政府は、事態の進展を注視しつつ、赤字財政を通じた景気浮揚策よりは、現在進めている構造調整を着実に行い、経済体質を強める方針だと明らかにした。

韓国銀行の全哲煥(チョン・チョルファン)総裁は18日、「アルゼンチンとトルコの金融危機がほかのエマージグマーケットにまで波及する可能性がある」としながら、エマージングマーケットに対するリスク評価が厳しくなる場合は、韓国も間接的にマイナスの影響を受けるだろうと指摘した。また、「国際金融構造の脆弱性がすべて解消されたとは言い難い上に、景気低迷の持続で企業の収益性が悪くなり、一部の大企業の構造調整でも支障が生じれば、再び不安になる可能性もある」と警告した。

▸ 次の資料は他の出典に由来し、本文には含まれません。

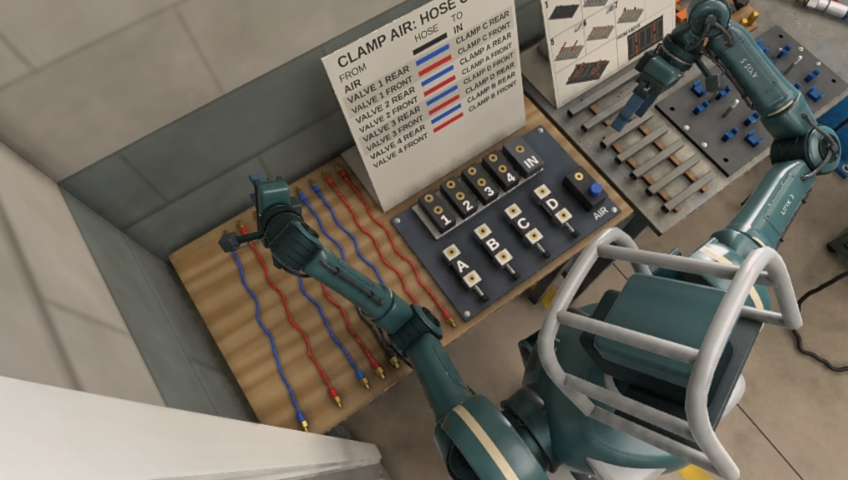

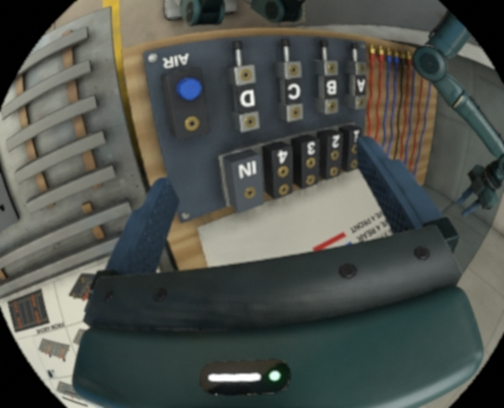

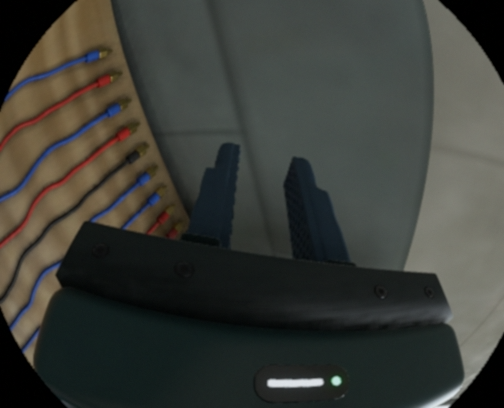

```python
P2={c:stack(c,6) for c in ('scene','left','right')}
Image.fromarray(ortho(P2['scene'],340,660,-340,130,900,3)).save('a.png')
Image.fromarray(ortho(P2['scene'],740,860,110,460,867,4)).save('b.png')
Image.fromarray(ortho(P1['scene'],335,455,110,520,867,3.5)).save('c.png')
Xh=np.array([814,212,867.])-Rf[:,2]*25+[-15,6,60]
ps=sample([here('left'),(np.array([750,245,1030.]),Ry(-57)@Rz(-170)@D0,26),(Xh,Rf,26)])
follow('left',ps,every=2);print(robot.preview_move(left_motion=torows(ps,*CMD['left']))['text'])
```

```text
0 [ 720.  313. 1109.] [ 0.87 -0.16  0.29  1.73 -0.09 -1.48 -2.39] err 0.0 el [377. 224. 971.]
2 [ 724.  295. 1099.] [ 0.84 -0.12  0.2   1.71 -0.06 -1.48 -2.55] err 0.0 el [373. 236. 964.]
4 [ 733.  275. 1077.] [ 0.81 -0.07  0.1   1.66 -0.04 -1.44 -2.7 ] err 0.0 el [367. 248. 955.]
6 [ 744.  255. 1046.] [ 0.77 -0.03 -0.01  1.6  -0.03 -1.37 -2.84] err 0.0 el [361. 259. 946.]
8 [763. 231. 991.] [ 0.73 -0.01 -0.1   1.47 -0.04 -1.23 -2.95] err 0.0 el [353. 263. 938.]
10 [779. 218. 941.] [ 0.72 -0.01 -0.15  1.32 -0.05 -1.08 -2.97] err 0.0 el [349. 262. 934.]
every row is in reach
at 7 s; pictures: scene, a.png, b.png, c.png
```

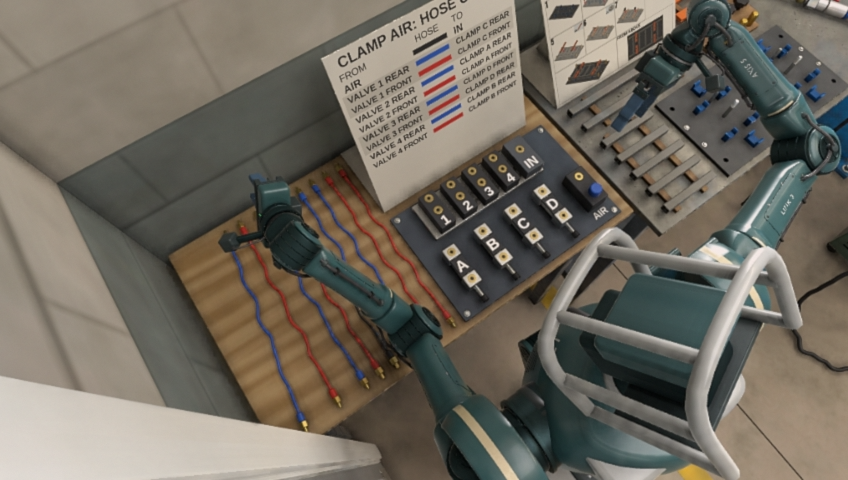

陳稔(チン・ニョム)副首相兼財政経済部長官は、「アルゼンチンの金融不安が世界金融市場へ及ぼす影響はそれほど強烈ではないように見える」としがなら、「外貨準備高を十分に確保しており、対外債務と経常収支の状況も97年よりはるかに改善されているため、過度な悲観論に陥るのは禁物」と述べた。

陳副首相はまた、「赤字財政を通じての景気浮揚策は、経済の土台に揺さ振りをかける恐れがあるだけに望ましくない」と付け加えた。

専門家らは、中南米と東南アジアのどこかの国で問題が発生するたびに危機再発に対する不安心理が頭をもたげる悪循環を断つためには、果敢な規制緩和などを通じて、経済活力を保ちながら先を見通す体系的な国家戦略を打ち立てるべきだと指摘した。AWSJ紙も「新興国家では政府の責任が重要だ」としている。

全国経済人連合会のキム・ソクジュン常務は、「これまでの政府の経済政策には、焦眉の懸案を解決するためにその場凌ぎで設けられたものも少なくなかったのが事実」だとし、「韓国経済が目指すべきマスタープランを作ることが急務だ」と指摘した。